Aydın, 2007 yılında çıkarılan Jeotermal Yasası ile Aydın topraklarının %85'i jeotermal işletmelerin kullanımına açıldığını belirterek, “Bu güne kadar geçen sürede jeotermal işletmelerin bu kullanım hakkını çok hoyratça ve keyfi kullandıklarına şahit oluyoruz. Özellikle jeotermal santral açma ve işletme ruhsatları verilirken özensiz davranılması, denetim ve kontrollerin yapılmaması, işletmeciler tarafından halk nazarında yasalar bizden yana algısı yaratılması ile bu keyfiyet Aydın'da sınır tanımaz boyutlara ulaşmıştır” dedi. Benzer olayların daha öncede yaşandığını belirten Aydın, “Bu güne kadar Germencik Çevre ve Doğa Derneği olarak Jeotermal santrallerin ve kuyuların Aydın'da birinci sınıf tarım arazilerinde, incir-zeytin-pamuk tarlalarında, arkeolojik sit alanlarında, yerleşim yerlerinin içinde, sağlık ocağı bahçesinde açıldığını ve faaliyette bulunduklarına şahit olmuştuk.
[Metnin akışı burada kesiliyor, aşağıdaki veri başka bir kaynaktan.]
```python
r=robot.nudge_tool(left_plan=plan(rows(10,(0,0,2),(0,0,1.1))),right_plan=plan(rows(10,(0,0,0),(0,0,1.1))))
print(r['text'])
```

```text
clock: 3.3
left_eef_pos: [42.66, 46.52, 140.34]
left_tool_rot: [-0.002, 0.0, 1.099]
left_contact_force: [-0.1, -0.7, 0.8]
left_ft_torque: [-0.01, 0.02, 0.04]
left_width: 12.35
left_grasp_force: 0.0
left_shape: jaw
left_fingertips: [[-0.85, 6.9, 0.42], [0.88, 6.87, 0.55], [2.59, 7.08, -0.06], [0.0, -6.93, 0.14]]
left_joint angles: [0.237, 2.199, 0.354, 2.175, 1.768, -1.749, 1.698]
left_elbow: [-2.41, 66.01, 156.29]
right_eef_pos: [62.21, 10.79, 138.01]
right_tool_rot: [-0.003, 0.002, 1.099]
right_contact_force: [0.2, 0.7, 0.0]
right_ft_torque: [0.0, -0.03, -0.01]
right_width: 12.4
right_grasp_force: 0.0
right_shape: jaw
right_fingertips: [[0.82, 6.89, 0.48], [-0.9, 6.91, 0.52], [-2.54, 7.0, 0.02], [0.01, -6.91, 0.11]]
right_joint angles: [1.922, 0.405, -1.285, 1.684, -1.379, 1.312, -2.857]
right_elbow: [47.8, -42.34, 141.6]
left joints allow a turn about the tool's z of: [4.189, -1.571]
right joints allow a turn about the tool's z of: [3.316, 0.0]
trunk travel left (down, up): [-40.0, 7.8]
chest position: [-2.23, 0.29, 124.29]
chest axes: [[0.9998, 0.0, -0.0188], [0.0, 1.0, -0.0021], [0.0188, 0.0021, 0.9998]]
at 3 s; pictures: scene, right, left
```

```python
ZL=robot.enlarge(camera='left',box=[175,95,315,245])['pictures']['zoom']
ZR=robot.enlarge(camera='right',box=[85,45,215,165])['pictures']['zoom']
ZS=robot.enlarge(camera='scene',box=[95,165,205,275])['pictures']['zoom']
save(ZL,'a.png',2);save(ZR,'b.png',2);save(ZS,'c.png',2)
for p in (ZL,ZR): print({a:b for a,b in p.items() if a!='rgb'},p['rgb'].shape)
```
Dernek olarak jeotermallerin akışkanlarını derelere, çaylara, su kanallarına, şehir kanalizasyon sistemlerine saldığını, Menderes Nehrini kirlettiklerine ve jeotermal borularını mahalle sokakları, evlerin üstünden geçirdiklerini pek çok noktada görmüştük. Fakat 12.02.2017 tarihinde Germencik Alangüllü mahallesinde jeotermal işletmelerin yaptıkları faaliyetin benzerini şimdiye kadar hiç görmemiştik” şeklinde konuştu. Aydın’ın konuşmasına şöyle devam etti; Aydın “12 Şubat tarihinde Germencik’in Alangüllü mahallesine yaptığımız ziyarette bu mahalleye ait mezarlık alanının 20 metre yakınına Güriş Jeotermal İşletmesine ait jeotermal kuyusunun çakıldığını, bu kuyuya ait boruların mezarlık sınırları içinden geçirildiğini saptadık.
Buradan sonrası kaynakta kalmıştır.